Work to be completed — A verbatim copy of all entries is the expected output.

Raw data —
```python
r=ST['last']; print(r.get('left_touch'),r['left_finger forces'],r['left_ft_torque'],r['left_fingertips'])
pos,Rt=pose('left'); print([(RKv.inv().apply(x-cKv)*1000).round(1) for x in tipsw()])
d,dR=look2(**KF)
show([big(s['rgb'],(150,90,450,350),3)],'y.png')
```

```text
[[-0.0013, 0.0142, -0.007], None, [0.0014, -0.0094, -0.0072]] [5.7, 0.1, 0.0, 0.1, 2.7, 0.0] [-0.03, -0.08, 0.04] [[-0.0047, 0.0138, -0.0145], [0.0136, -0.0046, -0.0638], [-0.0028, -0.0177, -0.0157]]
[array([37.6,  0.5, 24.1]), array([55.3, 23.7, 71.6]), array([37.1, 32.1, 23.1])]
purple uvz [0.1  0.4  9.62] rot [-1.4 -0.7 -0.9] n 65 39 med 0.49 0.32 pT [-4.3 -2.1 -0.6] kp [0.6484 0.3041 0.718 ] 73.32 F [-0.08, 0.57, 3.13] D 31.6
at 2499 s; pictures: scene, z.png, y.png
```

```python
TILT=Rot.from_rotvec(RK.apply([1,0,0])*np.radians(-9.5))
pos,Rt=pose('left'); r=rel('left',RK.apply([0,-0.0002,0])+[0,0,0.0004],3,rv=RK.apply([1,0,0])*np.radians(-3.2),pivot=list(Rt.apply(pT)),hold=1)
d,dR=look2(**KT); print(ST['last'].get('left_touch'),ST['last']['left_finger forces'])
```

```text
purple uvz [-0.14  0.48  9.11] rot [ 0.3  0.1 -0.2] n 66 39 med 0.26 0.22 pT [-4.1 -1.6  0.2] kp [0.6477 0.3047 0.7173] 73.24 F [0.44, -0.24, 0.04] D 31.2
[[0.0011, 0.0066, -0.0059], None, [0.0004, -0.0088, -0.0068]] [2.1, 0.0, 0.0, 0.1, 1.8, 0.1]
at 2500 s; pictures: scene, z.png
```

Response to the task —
```python
r=ST['last']; print(r.get('left_touch'),r['left_finger forces'],r['left_ft_torque'],r['left_fingertips'])
pos,Rt=pose('left'); print([(RKv.inv().apply(x-cKv)*1000).round(1) for x in tipsw()])
d,dR=look2(**KF)
show([big(s['rgb'],(150,90,450,350),3)],'y.png')
```

```text
[[-0.0013, 0.0142, -0.007], None, [0.0014, -0.0094, -0.0072]] [5.7, 0.1, 0.0, 0.1, 2.7, 0.0] [-0.03, -0.08, 0.04] [[-0.0047, 0.0138, -0.0145], [0.0136, -0.0046, -0.0638], [-0.0028, -0.0177, -0.0157]]
[array([37.6,  0.5, 24.1]), array([55.3, 23.7, 71.6]), array([37.1, 32.1, 23.1])]
purple uvz [0.1  0.4  9.62] rot [-1.4 -0.7 -0.9] n 65 39 med 0.49 0.32 pT [-4.3 -2.1 -0.6] kp [0.6484 0.3041 0.718 ] 73.32 F [-0.08, 0.57, 3.13] D 31.6
at 2499 s; pictures: scene, z.png, y.png
```

```python
TILT=Rot.from_rotvec(RK.apply([1,0,0])*np.radians(-9.5))
pos,Rt=pose('left'); r=rel('left',RK.apply([0,-0.0002,0])+[0,0,0.0004],3,rv=RK.apply([1,0,0])*np.radians(-3.2),pivot=list(Rt.apply(pT)),hold=1)
d,dR=look2(**KT); print(ST['last'].get('left_touch'),ST['last']['left_finger forces'])
```

```text
purple uvz [-0.14  0.48  9.11] rot [ 0.3  0.1 -0.2] n 66 39 med 0.26 0.22 pT [-4.1 -1.6  0.2] kp [0.6477 0.3047 0.7173] 73.24 F [0.44, -0.24, 0.04] D 31.2
[[0.0011, 0.0066, -0.0059], None, [0.0004, -0.0088, -0.0068]] [2.1, 0.0, 0.0, 0.1, 1.8, 0.1]
at 2500 s; pictures: scene, z.png
```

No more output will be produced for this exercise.